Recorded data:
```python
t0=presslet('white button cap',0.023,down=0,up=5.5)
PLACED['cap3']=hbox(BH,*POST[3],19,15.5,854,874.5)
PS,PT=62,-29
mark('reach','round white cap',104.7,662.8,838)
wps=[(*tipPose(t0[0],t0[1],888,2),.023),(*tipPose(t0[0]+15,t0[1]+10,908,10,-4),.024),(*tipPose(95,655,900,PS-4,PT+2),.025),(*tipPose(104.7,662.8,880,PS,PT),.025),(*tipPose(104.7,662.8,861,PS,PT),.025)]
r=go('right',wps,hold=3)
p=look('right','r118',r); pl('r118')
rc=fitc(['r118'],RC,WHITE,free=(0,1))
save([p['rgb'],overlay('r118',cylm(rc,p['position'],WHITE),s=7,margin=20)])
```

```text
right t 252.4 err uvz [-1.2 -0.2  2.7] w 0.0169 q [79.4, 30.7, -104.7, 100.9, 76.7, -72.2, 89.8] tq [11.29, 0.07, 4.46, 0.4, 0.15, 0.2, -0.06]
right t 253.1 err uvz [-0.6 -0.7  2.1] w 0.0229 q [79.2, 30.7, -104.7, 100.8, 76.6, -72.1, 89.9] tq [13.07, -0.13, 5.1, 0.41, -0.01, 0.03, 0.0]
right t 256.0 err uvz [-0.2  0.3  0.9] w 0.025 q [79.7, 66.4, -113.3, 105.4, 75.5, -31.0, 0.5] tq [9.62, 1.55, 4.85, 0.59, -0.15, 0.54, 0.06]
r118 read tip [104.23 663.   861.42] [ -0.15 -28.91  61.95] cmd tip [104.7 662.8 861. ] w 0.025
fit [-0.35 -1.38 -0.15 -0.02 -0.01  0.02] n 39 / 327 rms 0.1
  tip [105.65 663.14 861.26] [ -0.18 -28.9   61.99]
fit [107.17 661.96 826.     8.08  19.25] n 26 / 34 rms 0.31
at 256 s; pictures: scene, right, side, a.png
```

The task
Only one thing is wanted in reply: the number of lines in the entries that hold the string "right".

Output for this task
6